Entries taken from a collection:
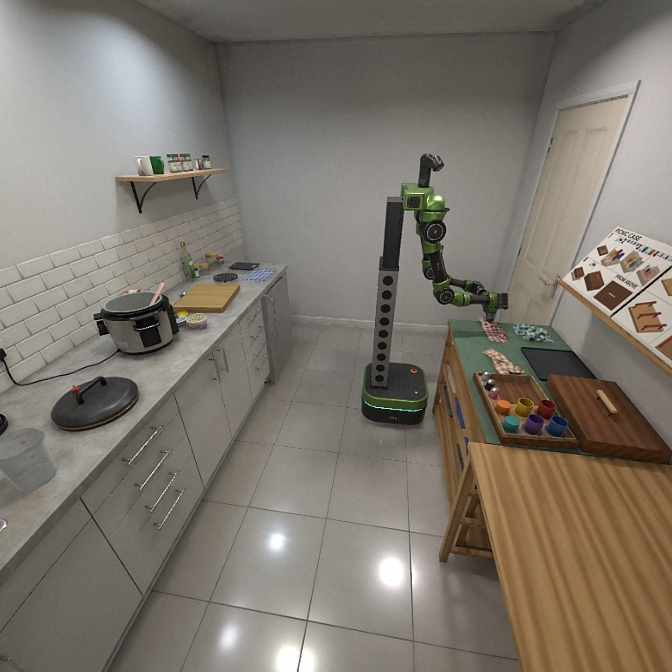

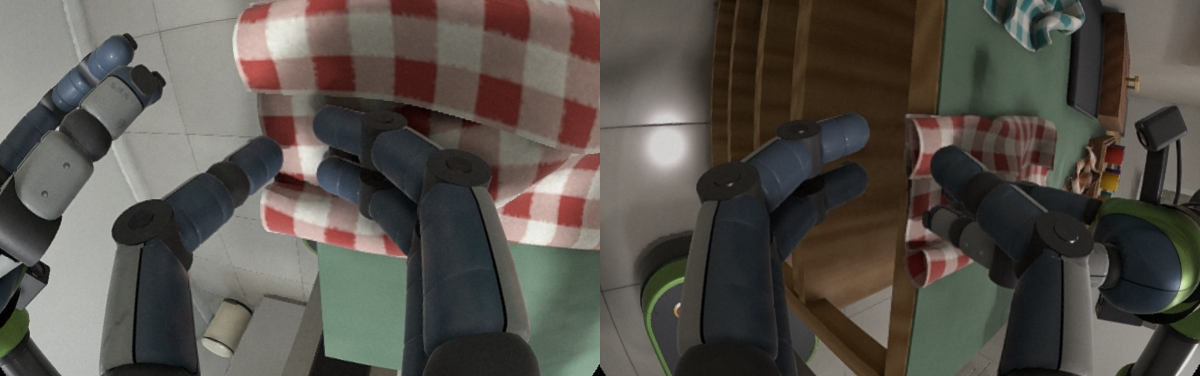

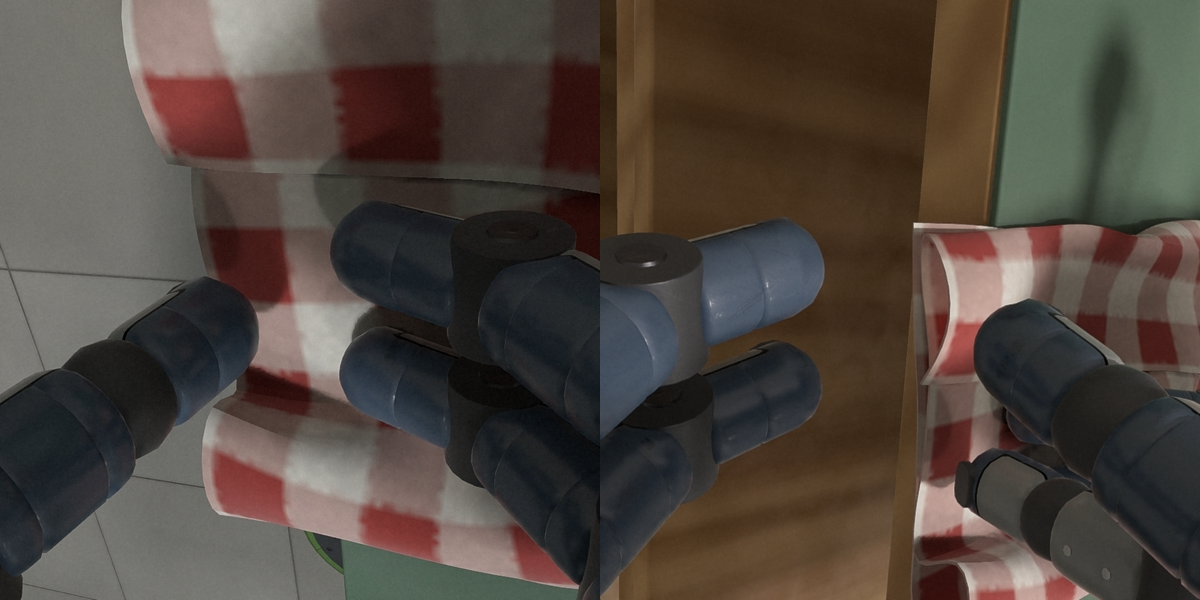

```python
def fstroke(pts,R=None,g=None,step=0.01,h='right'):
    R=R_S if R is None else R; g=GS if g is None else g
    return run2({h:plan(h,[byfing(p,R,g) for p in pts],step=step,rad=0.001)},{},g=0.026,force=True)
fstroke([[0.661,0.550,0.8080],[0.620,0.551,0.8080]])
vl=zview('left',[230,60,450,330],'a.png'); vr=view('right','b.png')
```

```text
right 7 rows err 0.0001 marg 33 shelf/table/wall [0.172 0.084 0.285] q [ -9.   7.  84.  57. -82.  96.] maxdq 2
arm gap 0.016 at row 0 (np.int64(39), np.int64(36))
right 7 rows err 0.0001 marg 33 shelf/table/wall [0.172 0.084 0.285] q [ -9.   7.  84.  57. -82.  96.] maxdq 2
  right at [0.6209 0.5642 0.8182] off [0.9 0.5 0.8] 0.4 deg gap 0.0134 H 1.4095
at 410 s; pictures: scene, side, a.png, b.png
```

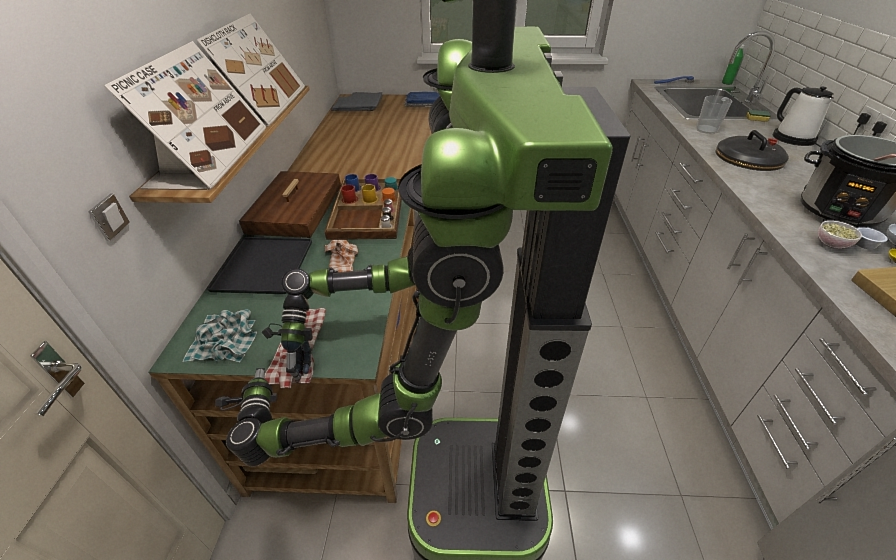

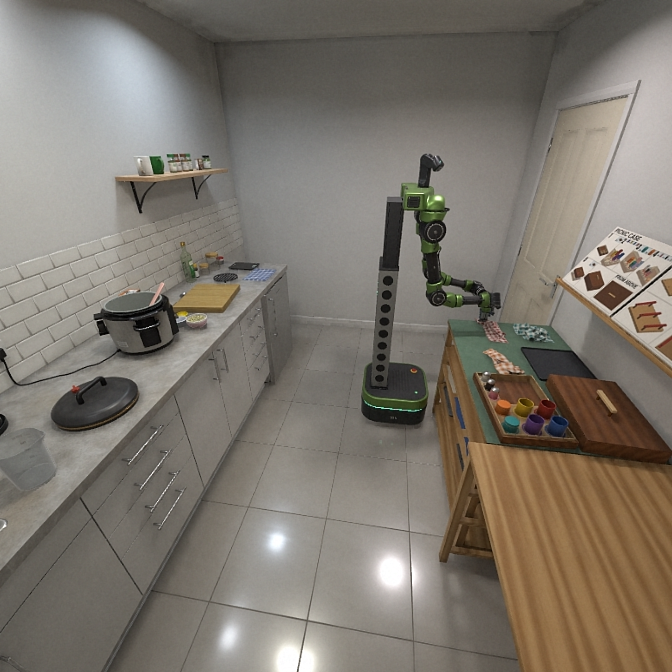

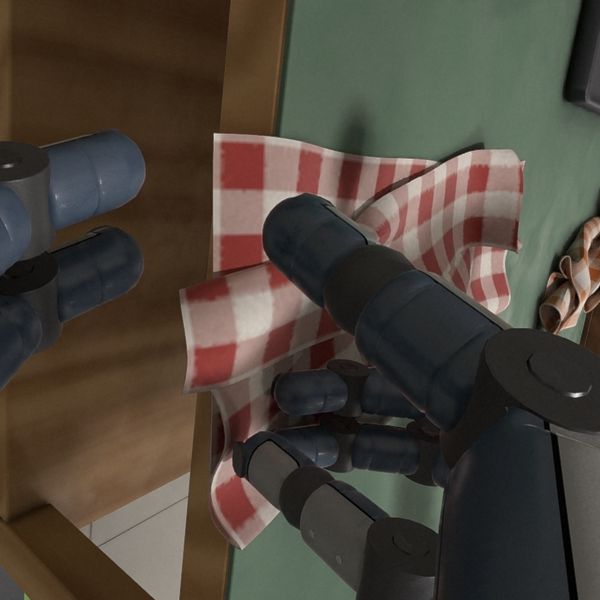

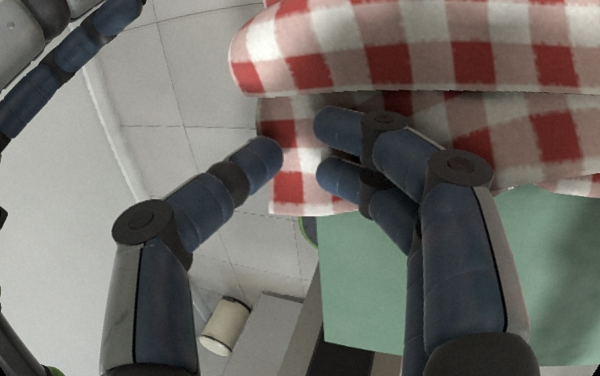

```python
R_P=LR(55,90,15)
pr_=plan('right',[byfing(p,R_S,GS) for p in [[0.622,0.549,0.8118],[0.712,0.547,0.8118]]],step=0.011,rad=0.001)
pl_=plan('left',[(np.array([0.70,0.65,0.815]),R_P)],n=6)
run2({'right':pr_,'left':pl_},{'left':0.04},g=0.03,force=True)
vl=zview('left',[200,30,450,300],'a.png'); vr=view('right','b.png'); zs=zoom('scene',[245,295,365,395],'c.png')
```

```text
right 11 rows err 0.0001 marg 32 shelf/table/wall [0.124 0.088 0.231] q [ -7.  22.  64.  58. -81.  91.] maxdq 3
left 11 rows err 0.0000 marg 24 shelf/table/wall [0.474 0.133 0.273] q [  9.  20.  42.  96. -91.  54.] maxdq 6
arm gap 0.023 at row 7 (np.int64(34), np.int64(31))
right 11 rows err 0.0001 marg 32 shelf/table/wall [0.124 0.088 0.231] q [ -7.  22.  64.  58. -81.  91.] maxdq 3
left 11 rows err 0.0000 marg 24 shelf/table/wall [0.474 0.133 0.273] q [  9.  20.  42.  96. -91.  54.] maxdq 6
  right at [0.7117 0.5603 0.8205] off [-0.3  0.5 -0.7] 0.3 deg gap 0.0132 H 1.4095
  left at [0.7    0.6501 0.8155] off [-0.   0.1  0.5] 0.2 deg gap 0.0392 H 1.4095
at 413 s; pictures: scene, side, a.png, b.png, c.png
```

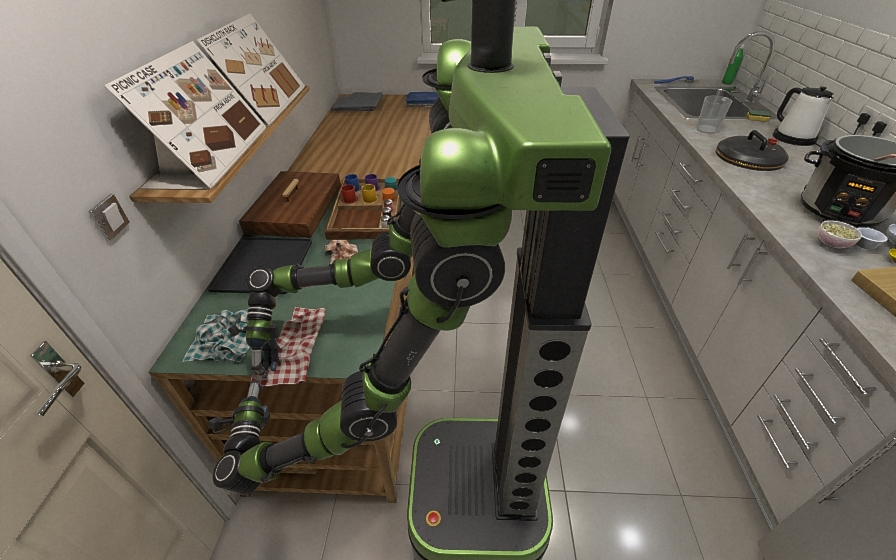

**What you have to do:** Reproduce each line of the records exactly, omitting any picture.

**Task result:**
```python
def fstroke(pts,R=None,g=None,step=0.01,h='right'):
    R=R_S if R is None else R; g=GS if g is None else g
    return run2({h:plan(h,[byfing(p,R,g) for p in pts],step=step,rad=0.001)},{},g=0.026,force=True)
fstroke([[0.661,0.550,0.8080],[0.620,0.551,0.8080]])
vl=zview('left',[230,60,450,330],'a.png'); vr=view('right','b.png')
```

```text
right 7 rows err 0.0001 marg 33 shelf/table/wall [0.172 0.084 0.285] q [ -9.   7.  84.  57. -82.  96.] maxdq 2
arm gap 0.016 at row 0 (np.int64(39), np.int64(36))
right 7 rows err 0.0001 marg 33 shelf/table/wall [0.172 0.084 0.285] q [ -9.   7.  84.  57. -82.  96.] maxdq 2
  right at [0.6209 0.5642 0.8182] off [0.9 0.5 0.8] 0.4 deg gap 0.0134 H 1.4095
at 410 s; pictures: scene, side, a.png, b.png
```





```python
R_P=LR(55,90,15)
pr_=plan('right',[byfing(p,R_S,GS) for p in [[0.622,0.549,0.8118],[0.712,0.547,0.8118]]],step=0.011,rad=0.001)
pl_=plan('left',[(np.array([0.70,0.65,0.815]),R_P)],n=6)
run2({'right':pr_,'left':pl_},{'left':0.04},g=0.03,force=True)
vl=zview('left',[200,30,450,300],'a.png'); vr=view('right','b.png'); zs=zoom('scene',[245,295,365,395],'c.png')
```

```text
right 11 rows err 0.0001 marg 32 shelf/table/wall [0.124 0.088 0.231] q [ -7.  22.  64.  58. -81.  91.] maxdq 3
left 11 rows err 0.0000 marg 24 shelf/table/wall [0.474 0.133 0.273] q [  9.  20.  42.  96. -91.  54.] maxdq 6
arm gap 0.023 at row 7 (np.int64(34), np.int64(31))
right 11 rows err 0.0001 marg 32 shelf/table/wall [0.124 0.088 0.231] q [ -7.  22.  64.  58. -81.  91.] maxdq 3
left 11 rows err 0.0000 marg 24 shelf/table/wall [0.474 0.133 0.273] q [  9.  20.  42.  96. -91.  54.] maxdq 6
  right at [0.7117 0.5603 0.8205] off [-0.3  0.5 -0.7] 0.3 deg gap 0.0132 H 1.4095
  left at [0.7    0.6501 0.8155] off [-0.   0.1  0.5] 0.2 deg gap 0.0392 H 1.4095
at 413 s; pictures: scene, side, a.png, b.png, c.png
```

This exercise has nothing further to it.